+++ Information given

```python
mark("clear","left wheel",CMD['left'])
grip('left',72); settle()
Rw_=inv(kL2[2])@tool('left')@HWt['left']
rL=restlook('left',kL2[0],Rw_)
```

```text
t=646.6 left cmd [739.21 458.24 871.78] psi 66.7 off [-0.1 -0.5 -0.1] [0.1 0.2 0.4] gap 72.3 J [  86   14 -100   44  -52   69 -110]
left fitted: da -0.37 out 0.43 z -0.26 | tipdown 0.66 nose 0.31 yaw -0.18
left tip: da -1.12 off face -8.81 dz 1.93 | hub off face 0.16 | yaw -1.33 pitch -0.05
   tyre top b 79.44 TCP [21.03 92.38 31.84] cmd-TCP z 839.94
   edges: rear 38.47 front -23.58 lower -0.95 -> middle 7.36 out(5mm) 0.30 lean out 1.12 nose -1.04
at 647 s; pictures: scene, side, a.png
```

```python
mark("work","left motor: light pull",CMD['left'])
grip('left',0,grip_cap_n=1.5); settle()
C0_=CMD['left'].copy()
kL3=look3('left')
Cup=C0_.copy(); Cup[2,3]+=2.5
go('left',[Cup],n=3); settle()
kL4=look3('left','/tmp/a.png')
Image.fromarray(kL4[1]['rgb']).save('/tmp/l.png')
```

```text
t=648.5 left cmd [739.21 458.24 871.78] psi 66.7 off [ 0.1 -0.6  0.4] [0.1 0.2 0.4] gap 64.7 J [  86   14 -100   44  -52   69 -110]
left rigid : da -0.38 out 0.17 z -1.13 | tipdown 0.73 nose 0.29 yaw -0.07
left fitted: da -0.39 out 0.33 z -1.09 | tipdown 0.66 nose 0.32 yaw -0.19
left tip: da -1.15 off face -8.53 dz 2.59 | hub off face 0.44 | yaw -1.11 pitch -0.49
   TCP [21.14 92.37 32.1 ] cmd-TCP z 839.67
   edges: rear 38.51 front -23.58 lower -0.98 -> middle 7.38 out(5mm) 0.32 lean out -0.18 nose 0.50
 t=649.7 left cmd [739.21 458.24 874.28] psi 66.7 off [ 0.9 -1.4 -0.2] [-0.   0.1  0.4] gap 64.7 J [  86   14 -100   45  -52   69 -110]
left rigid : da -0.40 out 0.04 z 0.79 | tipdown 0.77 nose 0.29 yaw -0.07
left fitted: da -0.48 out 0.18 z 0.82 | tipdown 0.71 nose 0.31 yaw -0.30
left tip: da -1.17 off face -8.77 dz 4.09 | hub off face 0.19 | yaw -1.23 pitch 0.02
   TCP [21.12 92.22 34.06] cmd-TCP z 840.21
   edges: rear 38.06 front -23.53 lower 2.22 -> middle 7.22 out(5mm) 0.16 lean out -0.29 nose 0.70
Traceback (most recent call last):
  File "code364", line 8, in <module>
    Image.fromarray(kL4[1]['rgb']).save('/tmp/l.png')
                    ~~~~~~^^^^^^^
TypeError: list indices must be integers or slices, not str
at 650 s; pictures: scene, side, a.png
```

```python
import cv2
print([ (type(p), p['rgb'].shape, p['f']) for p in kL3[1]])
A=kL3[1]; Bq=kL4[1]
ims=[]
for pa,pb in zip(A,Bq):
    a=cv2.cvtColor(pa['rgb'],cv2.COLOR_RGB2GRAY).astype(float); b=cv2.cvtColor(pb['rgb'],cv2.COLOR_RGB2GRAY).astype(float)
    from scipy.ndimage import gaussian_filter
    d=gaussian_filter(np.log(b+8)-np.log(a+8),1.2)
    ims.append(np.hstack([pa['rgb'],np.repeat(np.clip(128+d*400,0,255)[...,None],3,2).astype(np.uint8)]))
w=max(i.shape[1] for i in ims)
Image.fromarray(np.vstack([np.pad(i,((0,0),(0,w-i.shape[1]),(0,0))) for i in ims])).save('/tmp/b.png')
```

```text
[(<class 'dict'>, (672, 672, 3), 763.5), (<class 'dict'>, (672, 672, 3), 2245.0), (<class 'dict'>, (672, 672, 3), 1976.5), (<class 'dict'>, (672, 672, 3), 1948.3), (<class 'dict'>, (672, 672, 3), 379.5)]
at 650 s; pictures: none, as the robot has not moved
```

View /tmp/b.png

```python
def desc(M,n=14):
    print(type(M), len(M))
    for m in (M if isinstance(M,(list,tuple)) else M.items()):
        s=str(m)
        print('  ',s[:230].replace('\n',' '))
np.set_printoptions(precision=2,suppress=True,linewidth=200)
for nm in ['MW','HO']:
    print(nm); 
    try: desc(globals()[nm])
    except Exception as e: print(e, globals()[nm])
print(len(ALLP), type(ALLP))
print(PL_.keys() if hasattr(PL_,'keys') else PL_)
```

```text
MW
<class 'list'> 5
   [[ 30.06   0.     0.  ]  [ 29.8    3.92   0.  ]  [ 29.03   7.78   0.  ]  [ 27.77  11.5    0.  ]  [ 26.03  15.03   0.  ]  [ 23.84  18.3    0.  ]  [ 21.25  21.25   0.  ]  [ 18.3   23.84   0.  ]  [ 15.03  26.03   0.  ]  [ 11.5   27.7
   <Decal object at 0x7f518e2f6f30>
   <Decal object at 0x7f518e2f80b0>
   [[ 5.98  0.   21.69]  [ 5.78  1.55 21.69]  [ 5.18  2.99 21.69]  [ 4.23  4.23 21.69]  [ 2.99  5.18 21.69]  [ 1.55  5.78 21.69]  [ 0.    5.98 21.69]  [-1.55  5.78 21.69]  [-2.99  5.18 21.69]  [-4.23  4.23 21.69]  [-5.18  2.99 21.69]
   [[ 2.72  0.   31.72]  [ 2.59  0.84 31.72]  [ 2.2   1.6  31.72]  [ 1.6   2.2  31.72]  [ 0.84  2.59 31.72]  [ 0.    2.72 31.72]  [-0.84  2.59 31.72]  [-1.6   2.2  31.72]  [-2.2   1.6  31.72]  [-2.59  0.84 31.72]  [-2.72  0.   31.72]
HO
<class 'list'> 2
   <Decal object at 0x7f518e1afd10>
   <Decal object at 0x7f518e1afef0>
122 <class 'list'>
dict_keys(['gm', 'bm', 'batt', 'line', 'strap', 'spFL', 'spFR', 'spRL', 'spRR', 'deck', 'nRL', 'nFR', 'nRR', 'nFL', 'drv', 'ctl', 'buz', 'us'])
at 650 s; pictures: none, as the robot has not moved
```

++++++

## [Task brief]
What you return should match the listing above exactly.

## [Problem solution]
```python
mark("clear","left wheel",CMD['left'])
grip('left',72); settle()
Rw_=inv(kL2[2])@tool('left')@HWt['left']
rL=restlook('left',kL2[0],Rw_)
```

```text
t=646.6 left cmd [739.21 458.24 871.78] psi 66.7 off [-0.1 -0.5 -0.1] [0.1 0.2 0.4] gap 72.3 J [  86   14 -100   44  -52   69 -110]
left fitted: da -0.37 out 0.43 z -0.26 | tipdown 0.66 nose 0.31 yaw -0.18
left tip: da -1.12 off face -8.81 dz 1.93 | hub off face 0.16 | yaw -1.33 pitch -0.05
   tyre top b 79.44 TCP [21.03 92.38 31.84] cmd-TCP z 839.94
   edges: rear 38.47 front -23.58 lower -0.95 -> middle 7.36 out(5mm) 0.30 lean out 1.12 nose -1.04
at 647 s; pictures: scene, side, a.png
```

```python
mark("work","left motor: light pull",CMD['left'])
grip('left',0,grip_cap_n=1.5); settle()
C0_=CMD['left'].copy()
kL3=look3('left')
Cup=C0_.copy(); Cup[2,3]+=2.5
go('left',[Cup],n=3); settle()
kL4=look3('left','/tmp/a.png')
Image.fromarray(kL4[1]['rgb']).save('/tmp/l.png')
```

```text
t=648.5 left cmd [739.21 458.24 871.78] psi 66.7 off [ 0.1 -0.6  0.4] [0.1 0.2 0.4] gap 64.7 J [  86   14 -100   44  -52   69 -110]
left rigid : da -0.38 out 0.17 z -1.13 | tipdown 0.73 nose 0.29 yaw -0.07
left fitted: da -0.39 out 0.33 z -1.09 | tipdown 0.66 nose 0.32 yaw -0.19
left tip: da -1.15 off face -8.53 dz 2.59 | hub off face 0.44 | yaw -1.11 pitch -0.49
   TCP [21.14 92.37 32.1 ] cmd-TCP z 839.67
   edges: rear 38.51 front -23.58 lower -0.98 -> middle 7.38 out(5mm) 0.32 lean out -0.18 nose 0.50
 t=649.7 left cmd [739.21 458.24 874.28] psi 66.7 off [ 0.9 -1.4 -0.2] [-0.   0.1  0.4] gap 64.7 J [  86   14 -100   45  -52   69 -110]
left rigid : da -0.40 out 0.04 z 0.79 | tipdown 0.77 nose 0.29 yaw -0.07
left fitted: da -0.48 out 0.18 z 0.82 | tipdown 0.71 nose 0.31 yaw -0.30
left tip: da -1.17 off face -8.77 dz 4.09 | hub off face 0.19 | yaw -1.23 pitch 0.02
   TCP [21.12 92.22 34.06] cmd-TCP z 840.21
   edges: rear 38.06 front -23.53 lower 2.22 -> middle 7.22 out(5mm) 0.16 lean out -0.29 nose 0.70
Traceback (most recent call last):
  File "code364", line 8, in <module>
    Image.fromarray(kL4[1]['rgb']).save('/tmp/l.png')
                    ~~~~~~^^^^^^^
TypeError: list indices must be integers or slices, not str
at 650 s; pictures: scene, side, a.png
```

```python
import cv2
print([ (type(p), p['rgb'].shape, p['f']) for p in kL3[1]])
A=kL3[1]; Bq=kL4[1]
ims=[]
for pa,pb in zip(A,Bq):
    a=cv2.cvtColor(pa['rgb'],cv2.COLOR_RGB2GRAY).astype(float); b=cv2.cvtColor(pb['rgb'],cv2.COLOR_RGB2GRAY).astype(float)
    from scipy.ndimage import gaussian_filter
    d=gaussian_filter(np.log(b+8)-np.log(a+8),1.2)
    ims.append(np.hstack([pa['rgb'],np.repeat(np.clip(128+d*400,0,255)[...,None],3,2).astype(np.uint8)]))
w=max(i.shape[1] for i in ims)
Image.fromarray(np.vstack([np.pad(i,((0,0),(0,w-i.shape[1]),(0,0))) for i in ims])).save('/tmp/b.png')
```

```text
[(<class 'dict'>, (672, 672, 3), 763.5), (<class 'dict'>, (672, 672, 3), 2245.0), (<class 'dict'>, (672, 672, 3), 1976.5), (<class 'dict'>, (672, 672, 3), 1948.3), (<class 'dict'>, (672, 672, 3), 379.5)]
at 650 s; pictures: none, as the robot has not moved
```

View /tmp/b.png

```python
def desc(M,n=14):
    print(type(M), len(M))
    for m in (M if isinstance(M,(list,tuple)) else M.items()):
        s=str(m)
        print('  ',s[:230].replace('\n',' '))
np.set_printoptions(precision=2,suppress=True,linewidth=200)
for nm in ['MW','HO']:
    print(nm); 
    try: desc(globals()[nm])
    except Exception as e: print(e, globals()[nm])
print(len(ALLP), type(ALLP))
print(PL_.keys() if hasattr(PL_,'keys') else PL_)
```

```text
MW
<class 'list'> 5
   [[ 30.06   0.     0.  ]  [ 29.8    3.92   0.  ]  [ 29.03   7.78   0.  ]  [ 27.77  11.5    0.  ]  [ 26.03  15.03   0.  ]  [ 23.84  18.3    0.  ]  [ 21.25  21.25   0.  ]  [ 18.3   23.84   0.  ]  [ 15.03  26.03   0.  ]  [ 11.5   27.7
   <Decal object at 0x7f518e2f6f30>
   <Decal object at 0x7f518e2f80b0>
   [[ 5.98  0.   21.69]  [ 5.78  1.55 21.69]  [ 5.18  2.99 21.69]  [ 4.23  4.23 21.69]  [ 2.99  5.18 21.69]  [ 1.55  5.78 21.69]  [ 0.    5.98 21.69]  [-1.55  5.78 21.69]  [-2.99  5.18 21.69]  [-4.23  4.23 21.69]  [-5.18  2.99 21.69]
   [[ 2.72  0.   31.72]  [ 2.59  0.84 31.72]  [ 2.2   1.6  31.72]  [ 1.6   2.2  31.72]  [ 0.84  2.59 31.72]  [ 0.    2.72 31.72]  [-0.84  2.59 31.72]  [-1.6   2.2  31.72]  [-2.2   1.6  31.72]  [-2.59  0.84 31.72]  [-2.72  0.   31.72]
HO
<class 'list'> 2
   <Decal object at 0x7f518e1afd10>
   <Decal object at 0x7f518e1afef0>
122 <class 'list'>
dict_keys(['gm', 'bm', 'batt', 'line', 'strap', 'spFL', 'spFR', 'spRL', 'spRR', 'deck', 'nRL', 'nFR', 'nRR', 'nFL', 'drv', 'ctl', 'buz', 'us'])
at 650 s; pictures: none, as the robot has not moved
```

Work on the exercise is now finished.